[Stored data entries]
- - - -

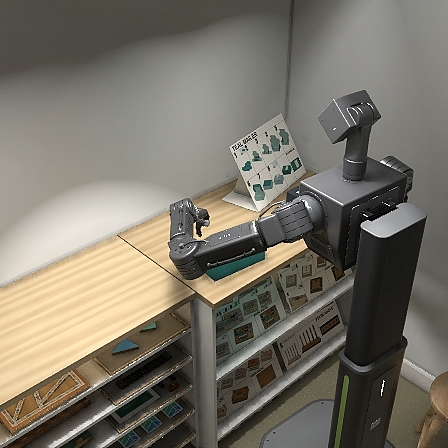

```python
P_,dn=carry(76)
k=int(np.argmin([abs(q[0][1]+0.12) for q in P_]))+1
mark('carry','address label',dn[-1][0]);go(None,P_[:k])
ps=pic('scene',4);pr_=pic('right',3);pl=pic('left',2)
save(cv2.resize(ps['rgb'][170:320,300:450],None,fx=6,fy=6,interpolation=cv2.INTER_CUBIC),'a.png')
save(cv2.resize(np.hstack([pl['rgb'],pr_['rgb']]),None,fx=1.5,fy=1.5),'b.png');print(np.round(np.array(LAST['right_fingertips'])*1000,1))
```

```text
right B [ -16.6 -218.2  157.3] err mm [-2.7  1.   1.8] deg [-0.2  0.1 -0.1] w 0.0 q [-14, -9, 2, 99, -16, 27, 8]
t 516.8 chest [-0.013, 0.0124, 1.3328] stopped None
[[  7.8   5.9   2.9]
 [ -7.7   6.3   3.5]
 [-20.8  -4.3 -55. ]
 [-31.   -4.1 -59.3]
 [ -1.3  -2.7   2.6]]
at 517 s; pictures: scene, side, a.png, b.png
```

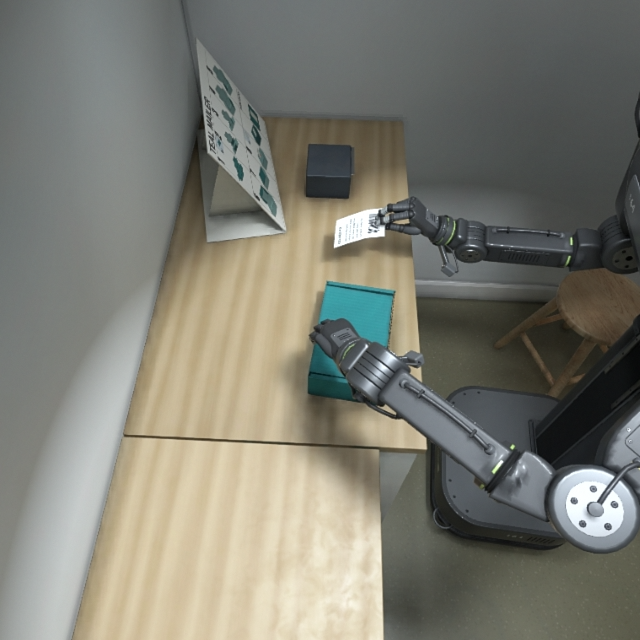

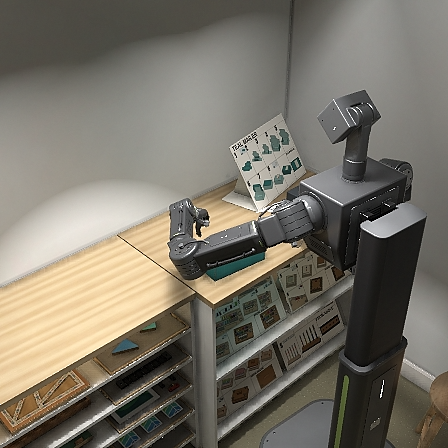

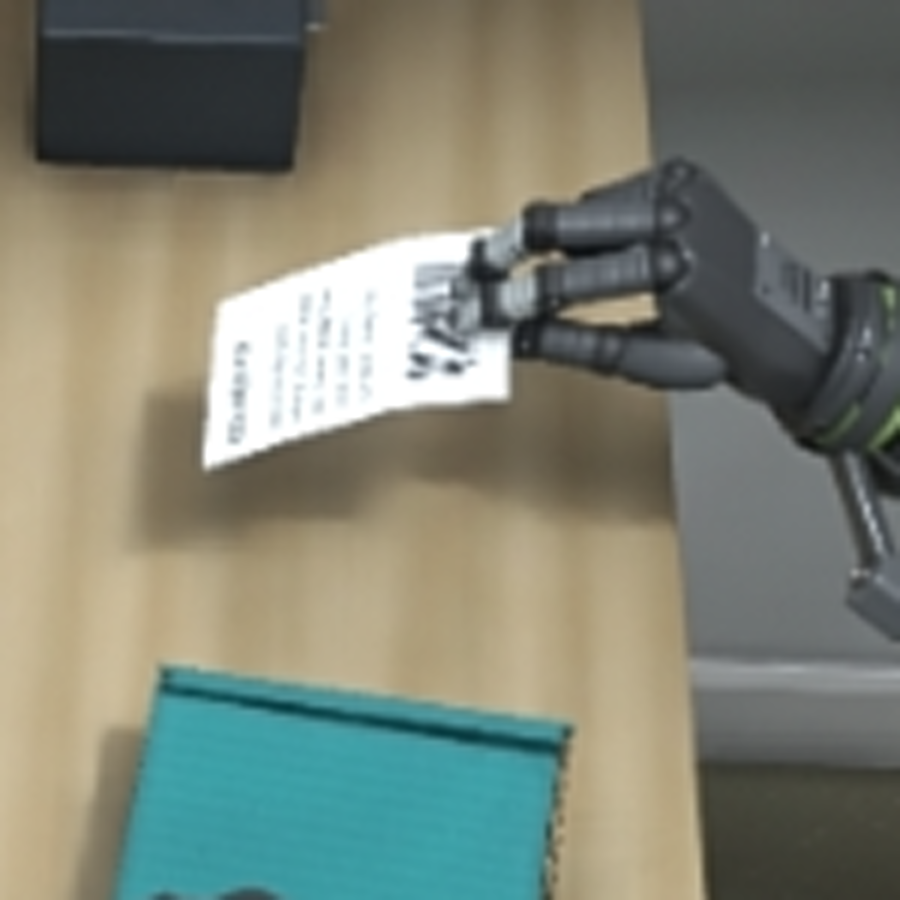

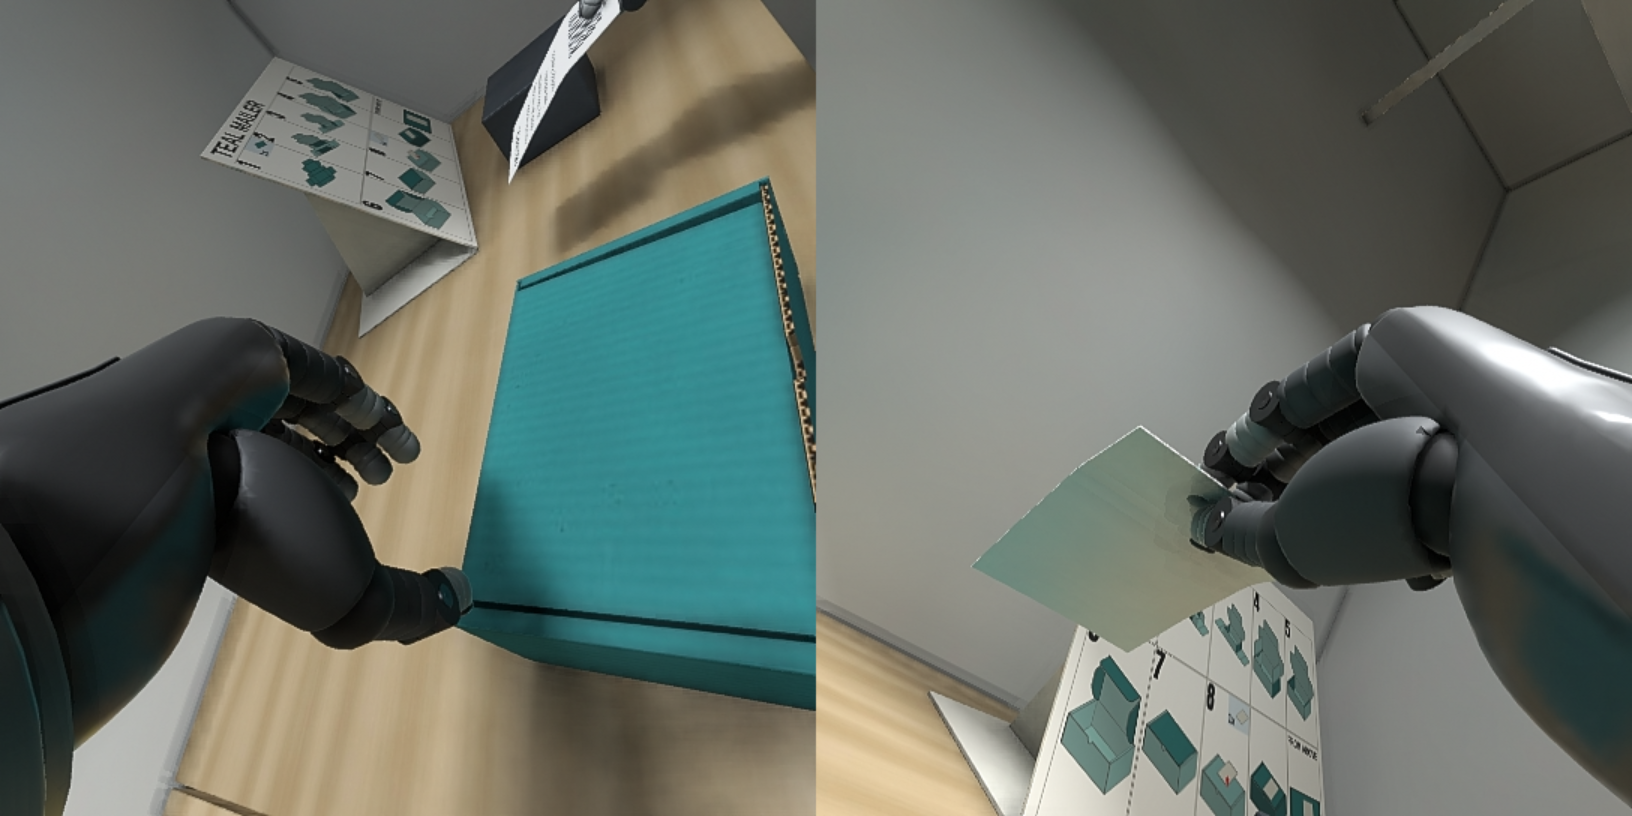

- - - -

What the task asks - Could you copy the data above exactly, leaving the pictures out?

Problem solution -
```python
P_,dn=carry(76)
k=int(np.argmin([abs(q[0][1]+0.12) for q in P_]))+1
mark('carry','address label',dn[-1][0]);go(None,P_[:k])
ps=pic('scene',4);pr_=pic('right',3);pl=pic('left',2)
save(cv2.resize(ps['rgb'][170:320,300:450],None,fx=6,fy=6,interpolation=cv2.INTER_CUBIC),'a.png')
save(cv2.resize(np.hstack([pl['rgb'],pr_['rgb']]),None,fx=1.5,fy=1.5),'b.png');print(np.round(np.array(LAST['right_fingertips'])*1000,1))
```

```text
right B [ -16.6 -218.2  157.3] err mm [-2.7  1.   1.8] deg [-0.2  0.1 -0.1] w 0.0 q [-14, -9, 2, 99, -16, 27, 8]
t 516.8 chest [-0.013, 0.0124, 1.3328] stopped None
[[  7.8   5.9   2.9]
 [ -7.7   6.3   3.5]
 [-20.8  -4.3 -55. ]
 [-31.   -4.1 -59.3]
 [ -1.3  -2.7   2.6]]
at 517 s; pictures: scene, side, a.png, b.png
```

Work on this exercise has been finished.